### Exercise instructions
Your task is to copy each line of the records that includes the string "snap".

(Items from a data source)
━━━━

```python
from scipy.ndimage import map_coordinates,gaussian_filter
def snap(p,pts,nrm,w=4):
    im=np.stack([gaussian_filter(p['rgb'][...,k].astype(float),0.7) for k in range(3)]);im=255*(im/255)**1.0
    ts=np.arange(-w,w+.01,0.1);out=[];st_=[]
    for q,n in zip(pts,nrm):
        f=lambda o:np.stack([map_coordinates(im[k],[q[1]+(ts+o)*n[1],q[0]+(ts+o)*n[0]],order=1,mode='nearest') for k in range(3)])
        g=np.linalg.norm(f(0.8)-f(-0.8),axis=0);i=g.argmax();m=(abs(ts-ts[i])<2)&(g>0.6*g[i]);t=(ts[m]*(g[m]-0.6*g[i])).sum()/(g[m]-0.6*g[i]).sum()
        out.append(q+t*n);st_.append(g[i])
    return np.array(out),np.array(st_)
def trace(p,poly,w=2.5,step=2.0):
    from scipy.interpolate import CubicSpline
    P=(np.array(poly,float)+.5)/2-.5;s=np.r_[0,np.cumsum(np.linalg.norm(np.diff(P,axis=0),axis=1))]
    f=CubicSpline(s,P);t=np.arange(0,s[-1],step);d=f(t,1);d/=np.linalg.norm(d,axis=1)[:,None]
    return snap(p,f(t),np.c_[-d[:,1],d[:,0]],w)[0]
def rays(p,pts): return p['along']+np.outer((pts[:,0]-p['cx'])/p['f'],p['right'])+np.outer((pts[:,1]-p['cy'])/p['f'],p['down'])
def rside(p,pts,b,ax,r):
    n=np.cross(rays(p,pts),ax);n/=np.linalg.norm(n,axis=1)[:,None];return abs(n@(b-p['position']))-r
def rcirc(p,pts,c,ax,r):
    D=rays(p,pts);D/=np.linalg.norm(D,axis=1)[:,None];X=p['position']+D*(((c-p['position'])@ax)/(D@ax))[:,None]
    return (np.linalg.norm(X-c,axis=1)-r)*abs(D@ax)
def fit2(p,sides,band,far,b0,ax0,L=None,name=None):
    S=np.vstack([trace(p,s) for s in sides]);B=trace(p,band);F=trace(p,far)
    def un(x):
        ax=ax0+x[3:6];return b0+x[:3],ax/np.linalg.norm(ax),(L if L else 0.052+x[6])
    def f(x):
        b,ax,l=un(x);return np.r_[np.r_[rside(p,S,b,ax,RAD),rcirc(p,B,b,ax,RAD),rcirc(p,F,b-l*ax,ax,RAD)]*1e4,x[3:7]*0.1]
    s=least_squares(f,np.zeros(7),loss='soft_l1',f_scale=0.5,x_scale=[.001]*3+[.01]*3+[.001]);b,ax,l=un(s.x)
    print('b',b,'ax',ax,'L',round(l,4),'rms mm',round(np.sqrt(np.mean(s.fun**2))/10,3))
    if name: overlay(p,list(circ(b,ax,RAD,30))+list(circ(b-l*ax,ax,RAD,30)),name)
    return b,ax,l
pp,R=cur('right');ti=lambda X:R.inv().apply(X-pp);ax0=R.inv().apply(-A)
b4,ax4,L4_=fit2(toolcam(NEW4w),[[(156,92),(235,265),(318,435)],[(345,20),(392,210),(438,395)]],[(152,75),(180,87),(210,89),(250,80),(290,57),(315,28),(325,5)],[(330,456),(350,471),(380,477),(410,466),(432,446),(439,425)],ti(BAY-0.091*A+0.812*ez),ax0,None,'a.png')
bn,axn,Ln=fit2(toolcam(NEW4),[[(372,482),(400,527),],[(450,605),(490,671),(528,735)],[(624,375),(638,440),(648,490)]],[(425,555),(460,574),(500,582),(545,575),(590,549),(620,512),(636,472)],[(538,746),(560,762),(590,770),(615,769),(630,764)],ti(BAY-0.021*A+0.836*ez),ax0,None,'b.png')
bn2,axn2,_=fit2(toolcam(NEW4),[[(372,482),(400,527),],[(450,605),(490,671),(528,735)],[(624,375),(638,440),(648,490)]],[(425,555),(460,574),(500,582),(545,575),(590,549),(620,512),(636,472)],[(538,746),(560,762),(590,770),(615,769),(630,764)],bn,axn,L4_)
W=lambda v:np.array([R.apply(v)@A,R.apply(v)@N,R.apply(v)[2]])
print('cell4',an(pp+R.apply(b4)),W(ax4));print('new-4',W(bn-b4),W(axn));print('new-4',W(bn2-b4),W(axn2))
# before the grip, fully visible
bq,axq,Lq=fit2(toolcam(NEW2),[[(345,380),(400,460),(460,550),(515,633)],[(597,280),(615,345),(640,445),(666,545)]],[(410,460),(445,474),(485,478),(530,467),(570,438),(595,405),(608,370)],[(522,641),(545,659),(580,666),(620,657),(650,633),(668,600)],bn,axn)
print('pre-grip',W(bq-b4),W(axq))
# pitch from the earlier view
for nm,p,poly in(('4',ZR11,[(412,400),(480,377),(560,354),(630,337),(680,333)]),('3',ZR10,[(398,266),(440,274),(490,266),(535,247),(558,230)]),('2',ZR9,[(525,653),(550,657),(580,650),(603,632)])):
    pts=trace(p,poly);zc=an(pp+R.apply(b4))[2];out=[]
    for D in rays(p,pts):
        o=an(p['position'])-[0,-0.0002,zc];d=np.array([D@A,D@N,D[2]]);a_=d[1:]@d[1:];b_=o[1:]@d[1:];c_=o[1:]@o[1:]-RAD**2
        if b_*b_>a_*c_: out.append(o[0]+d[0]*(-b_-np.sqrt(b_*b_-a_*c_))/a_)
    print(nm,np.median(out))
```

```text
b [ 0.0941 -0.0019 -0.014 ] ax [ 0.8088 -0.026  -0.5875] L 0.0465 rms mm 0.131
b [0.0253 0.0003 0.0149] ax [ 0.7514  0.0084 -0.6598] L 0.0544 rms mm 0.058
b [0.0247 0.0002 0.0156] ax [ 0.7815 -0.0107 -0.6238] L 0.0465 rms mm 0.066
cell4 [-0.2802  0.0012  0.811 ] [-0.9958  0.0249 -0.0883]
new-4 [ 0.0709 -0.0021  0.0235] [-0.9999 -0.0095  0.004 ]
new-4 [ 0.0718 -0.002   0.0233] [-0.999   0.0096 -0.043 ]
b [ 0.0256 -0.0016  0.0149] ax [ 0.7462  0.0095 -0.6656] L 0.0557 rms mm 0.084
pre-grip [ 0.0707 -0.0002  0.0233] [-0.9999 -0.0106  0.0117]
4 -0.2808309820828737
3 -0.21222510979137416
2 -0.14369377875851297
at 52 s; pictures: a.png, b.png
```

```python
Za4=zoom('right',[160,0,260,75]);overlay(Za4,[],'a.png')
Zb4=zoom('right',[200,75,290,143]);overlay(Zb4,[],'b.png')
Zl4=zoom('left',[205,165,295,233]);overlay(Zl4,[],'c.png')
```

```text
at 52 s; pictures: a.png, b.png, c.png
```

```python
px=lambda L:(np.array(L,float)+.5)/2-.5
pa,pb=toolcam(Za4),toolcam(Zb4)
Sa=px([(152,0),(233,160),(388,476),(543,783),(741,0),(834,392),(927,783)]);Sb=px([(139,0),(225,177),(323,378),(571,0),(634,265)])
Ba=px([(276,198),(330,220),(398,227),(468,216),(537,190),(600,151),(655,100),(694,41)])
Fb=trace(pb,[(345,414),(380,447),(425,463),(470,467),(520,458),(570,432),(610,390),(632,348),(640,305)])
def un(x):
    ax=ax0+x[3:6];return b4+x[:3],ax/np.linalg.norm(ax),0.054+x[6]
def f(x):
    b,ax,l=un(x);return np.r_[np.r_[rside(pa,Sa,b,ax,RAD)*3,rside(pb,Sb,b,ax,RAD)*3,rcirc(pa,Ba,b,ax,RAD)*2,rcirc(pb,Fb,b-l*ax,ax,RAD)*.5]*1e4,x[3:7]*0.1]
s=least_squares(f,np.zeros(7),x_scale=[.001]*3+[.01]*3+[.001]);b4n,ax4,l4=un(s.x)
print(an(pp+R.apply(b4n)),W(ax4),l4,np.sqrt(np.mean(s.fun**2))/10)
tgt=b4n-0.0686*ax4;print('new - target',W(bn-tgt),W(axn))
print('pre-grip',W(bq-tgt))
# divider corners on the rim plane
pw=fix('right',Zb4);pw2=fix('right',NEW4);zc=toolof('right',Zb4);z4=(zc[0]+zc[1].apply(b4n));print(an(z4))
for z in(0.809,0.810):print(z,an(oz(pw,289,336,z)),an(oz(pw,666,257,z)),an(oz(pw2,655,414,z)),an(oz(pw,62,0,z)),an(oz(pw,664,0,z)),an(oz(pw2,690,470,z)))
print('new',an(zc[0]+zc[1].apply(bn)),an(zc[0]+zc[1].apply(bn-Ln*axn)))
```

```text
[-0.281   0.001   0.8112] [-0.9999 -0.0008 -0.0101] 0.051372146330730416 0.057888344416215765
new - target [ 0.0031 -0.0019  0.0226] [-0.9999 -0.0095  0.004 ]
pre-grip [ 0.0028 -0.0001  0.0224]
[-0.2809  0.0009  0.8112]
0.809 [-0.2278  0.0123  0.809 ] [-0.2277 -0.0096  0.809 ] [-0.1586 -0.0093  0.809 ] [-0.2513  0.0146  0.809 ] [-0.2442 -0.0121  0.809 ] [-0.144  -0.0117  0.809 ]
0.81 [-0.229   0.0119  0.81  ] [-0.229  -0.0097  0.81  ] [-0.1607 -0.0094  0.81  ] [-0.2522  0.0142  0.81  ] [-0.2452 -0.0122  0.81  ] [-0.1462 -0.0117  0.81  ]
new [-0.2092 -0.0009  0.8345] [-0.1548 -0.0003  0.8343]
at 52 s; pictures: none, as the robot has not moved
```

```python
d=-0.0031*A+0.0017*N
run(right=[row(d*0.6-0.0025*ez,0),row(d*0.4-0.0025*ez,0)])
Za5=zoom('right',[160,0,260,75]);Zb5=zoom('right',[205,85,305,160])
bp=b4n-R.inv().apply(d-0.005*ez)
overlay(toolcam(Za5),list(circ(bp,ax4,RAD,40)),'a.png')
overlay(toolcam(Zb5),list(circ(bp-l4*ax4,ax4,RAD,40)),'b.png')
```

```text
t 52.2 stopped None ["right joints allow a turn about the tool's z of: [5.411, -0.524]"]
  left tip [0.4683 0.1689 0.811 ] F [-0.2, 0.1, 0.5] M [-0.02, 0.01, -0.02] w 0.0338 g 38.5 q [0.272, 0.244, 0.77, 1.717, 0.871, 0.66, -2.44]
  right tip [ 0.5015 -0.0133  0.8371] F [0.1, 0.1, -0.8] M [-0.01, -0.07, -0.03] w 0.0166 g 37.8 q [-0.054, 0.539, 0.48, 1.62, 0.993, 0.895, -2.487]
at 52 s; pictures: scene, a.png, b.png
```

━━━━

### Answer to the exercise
def snap(p,pts,nrm,w=4):
    return snap(p,f(t),np.c_[-d[:,1],d[:,0]],w)[0]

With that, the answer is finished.